El retroceso frente a los acuerdos adoptados por los partidos políticos y el gobierno en la Secretaría de Gobernación tiene consecuencias obvias y otras que no lo son tanto. Es muy evidente que se ve dañada la credibilidad de quienes pactaron una cosa para luego hacer otra. También es evidente el costo político para el PRI de haber retrocedido frente a esos acuerdos: un ejemplo es el hecho, nada frecuente, de que casi todas las cabezas principales de los diarios editados en la capital mostraban un desacuerdo con la medida.
Queremos ahora referirnos a otro tipo de consecuencias, tal vez no tan obvias. Dado que en el problema del excesivo gasto de campaña el PRI se iba de todos modos solo, el principal cambio a raíz del abandono de los acuerdos fue el relacionado con las coaliciones, que quedan excluidas en lo fundamental.
El asunto de la exclusión de las coaliciones y candidaturas comunes se planteó sobre todo a partir de las elecciones de 1988, luego de que el Frente Democrático Nacional (FDN), constituido originalmente a partir de la candidatura de Cuauhtémoc Cárdenas, logró varios triunfos por este medio. Es más, este frente ganó los dos puestos de senador por el Distrito Federal en esta forma, y en Morelos, pese a haber obtenido mayoría, no los obtuvo porque los partidos del FDN presentaron diferentes candidaturas al Senado. La misma situación se observó con no pocas diputaciones de mayoría.
A partir de esa experiencia, se modificó la legislación excluyendo o limitando seriamente estas posibilidades de conjugación de agrupaciones políticas. Fue la reforma electoral convenida por el gobierno con el PAN. Este último también se había visto desplazado por esas coaliciones y candidaturas comunes, y aceptó, si es que no lo propuso, ese cambio. Para el PAN, esta nueva situación reforzó la imagen que quiere dar: ser la única oposición con posibilidades reales de desplazar al PRI.
La reforma electoral que se ha estado discutiendo, negociando y votando durante los últimos dos años, tuvo como uno de sus ingredientes distintivos el restablecimiento de las coaliciones y de las posibilidades de acción concertada de fuerzas políticas. Este nuevo cambio, obviamente, interesaba al PRD, en cierto sentido heredero del FDN y el que tiene posibilidades reales de coaligarse con fuerzas políticas y sociales. Pero también resultaba atractivo para el PRI y al gobierno, elemento que por lo visto se les olvidó a los priístas que en la Cámara de Diputados se rebelaron contra los llamados Acuerdos de Bucareli. Este atractivo consistió en la posibilidad de evitar que casi todo el voto opositor se volcara hacia el PAN, hecho que había permitido que este partido tuviera una cadena de victorias electorales a partir del principio del actual gobierno.

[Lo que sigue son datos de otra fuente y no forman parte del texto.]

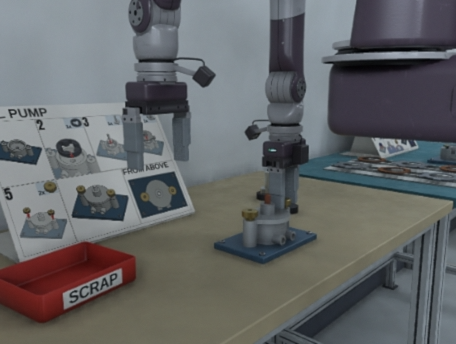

Para el gobierno y para el PRI, la posibilidad de que el PAN ganara la elección de 1997 y luego la presidencial del 2000, llegó a ser inminente. De ahí que la restitución al PRD de derechos de coalición que le habían sido arrebatados en el sexenio pasado, tuviera mucho sentido. En cambio, el PAN, en su oposición de los últimos días al proyecto de reforma, se concentró en los recursos económicos excesivos: la supresión de las coaliciones del proyecto no sólo no le afectaba, sino que le resultaba útil para volver a una situación en la que pudiera presentarse como la única oposición con posibilidades reales de derrotar al PRI en las elecciones.

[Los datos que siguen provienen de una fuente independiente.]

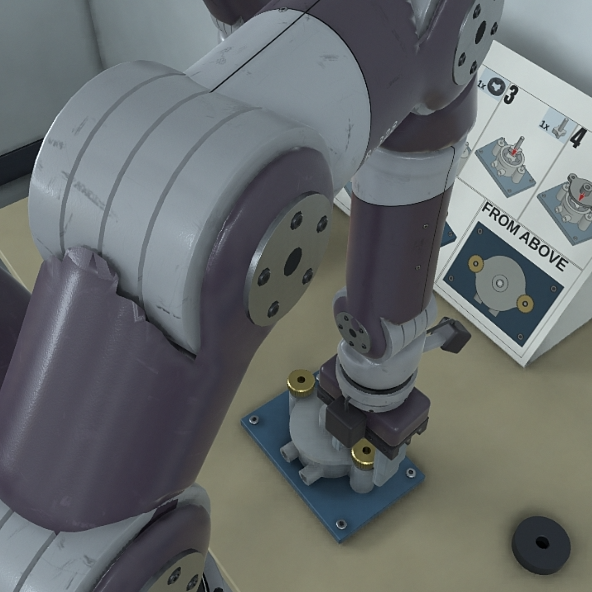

Con el bandazo de la diputación priísta, el PAN resultó ser el beneficiado, por partida doble. Primero, el costo político del retroceso lo asume el PRI, y segundo, el PAN tiene un punto a favor de su papel de alternativa para los que no votan a favor de alguien sino en contra del gobierno, que no son pocos. Para el PRI, además de cargar con el desprestigio, lo hace en beneficio de otros, al punto de que podría perder por ello la próxima elección del Distrito Federal, por ejemplo.